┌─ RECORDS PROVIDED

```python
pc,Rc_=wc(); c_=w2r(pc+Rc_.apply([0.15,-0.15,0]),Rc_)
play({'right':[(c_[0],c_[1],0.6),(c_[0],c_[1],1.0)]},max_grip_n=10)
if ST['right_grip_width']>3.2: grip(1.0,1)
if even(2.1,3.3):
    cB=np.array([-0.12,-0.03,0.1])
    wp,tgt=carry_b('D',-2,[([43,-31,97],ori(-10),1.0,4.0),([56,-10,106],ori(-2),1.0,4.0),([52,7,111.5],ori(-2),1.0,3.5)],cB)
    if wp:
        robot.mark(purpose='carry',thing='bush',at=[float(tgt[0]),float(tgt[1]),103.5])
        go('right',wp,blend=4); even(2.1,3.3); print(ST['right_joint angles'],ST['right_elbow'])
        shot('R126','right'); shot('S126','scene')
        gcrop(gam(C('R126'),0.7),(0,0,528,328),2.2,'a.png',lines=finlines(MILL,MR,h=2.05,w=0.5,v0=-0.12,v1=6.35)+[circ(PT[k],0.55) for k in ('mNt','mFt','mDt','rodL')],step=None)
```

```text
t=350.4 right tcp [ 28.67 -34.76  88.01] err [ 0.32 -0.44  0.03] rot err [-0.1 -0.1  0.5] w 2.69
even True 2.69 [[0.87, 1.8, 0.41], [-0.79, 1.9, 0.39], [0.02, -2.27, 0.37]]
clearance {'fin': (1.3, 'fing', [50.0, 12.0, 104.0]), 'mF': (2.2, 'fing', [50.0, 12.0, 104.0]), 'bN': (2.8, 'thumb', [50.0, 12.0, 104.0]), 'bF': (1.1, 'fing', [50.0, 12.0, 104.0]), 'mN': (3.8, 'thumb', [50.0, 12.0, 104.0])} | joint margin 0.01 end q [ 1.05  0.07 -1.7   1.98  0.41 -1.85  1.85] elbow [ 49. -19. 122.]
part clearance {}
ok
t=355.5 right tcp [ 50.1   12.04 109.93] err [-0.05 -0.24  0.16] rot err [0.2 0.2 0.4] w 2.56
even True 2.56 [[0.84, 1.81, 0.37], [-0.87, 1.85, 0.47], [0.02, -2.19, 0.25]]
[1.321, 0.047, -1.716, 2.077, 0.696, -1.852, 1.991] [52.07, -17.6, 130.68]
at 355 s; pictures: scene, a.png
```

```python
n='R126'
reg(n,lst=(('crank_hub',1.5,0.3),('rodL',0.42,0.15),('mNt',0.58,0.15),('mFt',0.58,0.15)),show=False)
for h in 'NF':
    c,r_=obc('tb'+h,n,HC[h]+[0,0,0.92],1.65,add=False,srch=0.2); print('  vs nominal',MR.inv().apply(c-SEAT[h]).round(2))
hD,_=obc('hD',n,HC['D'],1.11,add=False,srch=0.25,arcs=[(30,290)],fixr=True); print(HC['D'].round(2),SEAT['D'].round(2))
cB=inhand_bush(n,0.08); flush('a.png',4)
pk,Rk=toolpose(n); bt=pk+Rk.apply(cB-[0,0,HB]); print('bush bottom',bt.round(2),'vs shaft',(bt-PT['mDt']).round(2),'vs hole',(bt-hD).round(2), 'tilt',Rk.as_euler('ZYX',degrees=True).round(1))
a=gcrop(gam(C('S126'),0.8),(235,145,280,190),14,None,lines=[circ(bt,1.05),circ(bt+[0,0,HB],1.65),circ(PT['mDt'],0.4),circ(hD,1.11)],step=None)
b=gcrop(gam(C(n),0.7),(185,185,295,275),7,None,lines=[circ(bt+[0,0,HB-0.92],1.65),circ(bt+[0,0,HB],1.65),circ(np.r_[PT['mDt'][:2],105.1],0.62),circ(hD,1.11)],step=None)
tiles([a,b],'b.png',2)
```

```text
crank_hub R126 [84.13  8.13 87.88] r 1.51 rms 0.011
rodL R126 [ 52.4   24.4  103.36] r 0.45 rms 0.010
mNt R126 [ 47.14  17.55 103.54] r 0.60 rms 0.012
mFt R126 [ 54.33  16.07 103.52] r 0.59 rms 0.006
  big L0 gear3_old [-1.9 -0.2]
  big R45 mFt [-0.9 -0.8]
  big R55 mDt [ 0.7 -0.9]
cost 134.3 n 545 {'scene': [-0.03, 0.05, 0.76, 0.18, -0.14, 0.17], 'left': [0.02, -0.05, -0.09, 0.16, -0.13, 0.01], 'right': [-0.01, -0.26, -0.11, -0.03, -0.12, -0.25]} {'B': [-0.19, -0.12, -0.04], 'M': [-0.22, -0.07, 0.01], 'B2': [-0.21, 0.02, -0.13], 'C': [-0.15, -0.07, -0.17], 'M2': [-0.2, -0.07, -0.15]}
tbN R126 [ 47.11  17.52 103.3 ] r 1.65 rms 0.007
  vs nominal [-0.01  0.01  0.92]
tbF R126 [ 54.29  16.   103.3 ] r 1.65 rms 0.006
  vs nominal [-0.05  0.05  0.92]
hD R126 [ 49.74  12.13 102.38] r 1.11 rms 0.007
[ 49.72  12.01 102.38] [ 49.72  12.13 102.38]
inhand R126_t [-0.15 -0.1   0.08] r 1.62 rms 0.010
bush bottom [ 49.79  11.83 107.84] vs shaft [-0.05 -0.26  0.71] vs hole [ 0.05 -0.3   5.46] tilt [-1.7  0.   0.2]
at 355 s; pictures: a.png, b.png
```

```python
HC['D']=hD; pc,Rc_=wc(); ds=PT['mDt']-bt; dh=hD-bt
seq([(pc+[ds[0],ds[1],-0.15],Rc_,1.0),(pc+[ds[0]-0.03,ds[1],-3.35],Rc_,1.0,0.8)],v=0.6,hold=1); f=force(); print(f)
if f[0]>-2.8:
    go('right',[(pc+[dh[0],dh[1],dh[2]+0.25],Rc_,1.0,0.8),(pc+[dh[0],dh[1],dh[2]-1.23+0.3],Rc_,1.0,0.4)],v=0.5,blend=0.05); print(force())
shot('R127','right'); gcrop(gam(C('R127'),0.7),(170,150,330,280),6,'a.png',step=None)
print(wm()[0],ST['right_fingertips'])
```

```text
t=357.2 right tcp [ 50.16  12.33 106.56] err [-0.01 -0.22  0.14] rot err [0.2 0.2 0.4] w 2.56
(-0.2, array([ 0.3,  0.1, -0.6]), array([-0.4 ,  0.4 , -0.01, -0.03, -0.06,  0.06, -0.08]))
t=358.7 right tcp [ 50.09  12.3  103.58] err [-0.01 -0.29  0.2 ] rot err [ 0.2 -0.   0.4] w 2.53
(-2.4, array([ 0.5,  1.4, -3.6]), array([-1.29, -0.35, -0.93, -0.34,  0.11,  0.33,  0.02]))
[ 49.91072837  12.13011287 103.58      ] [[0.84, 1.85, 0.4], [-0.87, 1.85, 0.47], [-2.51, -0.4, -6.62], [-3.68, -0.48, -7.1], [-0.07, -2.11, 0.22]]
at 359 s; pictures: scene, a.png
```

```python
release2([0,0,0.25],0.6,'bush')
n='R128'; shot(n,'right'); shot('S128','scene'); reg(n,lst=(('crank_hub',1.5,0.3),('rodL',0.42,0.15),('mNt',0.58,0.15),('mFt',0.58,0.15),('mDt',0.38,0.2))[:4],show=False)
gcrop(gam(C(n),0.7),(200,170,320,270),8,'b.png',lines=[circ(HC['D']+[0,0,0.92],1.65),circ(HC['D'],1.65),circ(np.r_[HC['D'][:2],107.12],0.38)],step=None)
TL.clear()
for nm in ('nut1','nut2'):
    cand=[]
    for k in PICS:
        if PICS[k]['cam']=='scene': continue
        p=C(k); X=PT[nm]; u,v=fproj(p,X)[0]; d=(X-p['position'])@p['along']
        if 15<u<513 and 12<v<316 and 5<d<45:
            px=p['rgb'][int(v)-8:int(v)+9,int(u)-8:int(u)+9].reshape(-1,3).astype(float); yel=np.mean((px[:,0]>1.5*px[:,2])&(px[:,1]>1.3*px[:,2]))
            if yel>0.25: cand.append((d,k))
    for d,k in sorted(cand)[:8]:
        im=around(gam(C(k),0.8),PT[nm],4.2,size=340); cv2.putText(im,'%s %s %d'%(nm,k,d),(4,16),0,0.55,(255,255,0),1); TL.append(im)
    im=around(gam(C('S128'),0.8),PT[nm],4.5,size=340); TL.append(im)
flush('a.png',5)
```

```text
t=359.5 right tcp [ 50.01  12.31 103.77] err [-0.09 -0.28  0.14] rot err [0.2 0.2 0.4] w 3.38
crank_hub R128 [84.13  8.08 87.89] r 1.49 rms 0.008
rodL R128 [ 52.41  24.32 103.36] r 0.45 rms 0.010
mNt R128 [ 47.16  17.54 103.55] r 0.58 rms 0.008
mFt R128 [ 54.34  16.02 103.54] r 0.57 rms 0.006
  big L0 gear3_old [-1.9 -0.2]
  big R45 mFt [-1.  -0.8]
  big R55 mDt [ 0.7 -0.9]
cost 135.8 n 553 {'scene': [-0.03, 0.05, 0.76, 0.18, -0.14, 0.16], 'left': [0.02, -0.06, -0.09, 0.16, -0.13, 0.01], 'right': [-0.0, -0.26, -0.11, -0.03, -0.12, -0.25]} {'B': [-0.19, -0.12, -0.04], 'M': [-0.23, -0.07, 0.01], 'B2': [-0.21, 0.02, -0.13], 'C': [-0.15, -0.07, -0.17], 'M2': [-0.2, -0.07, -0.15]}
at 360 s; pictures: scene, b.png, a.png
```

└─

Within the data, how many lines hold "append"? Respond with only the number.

3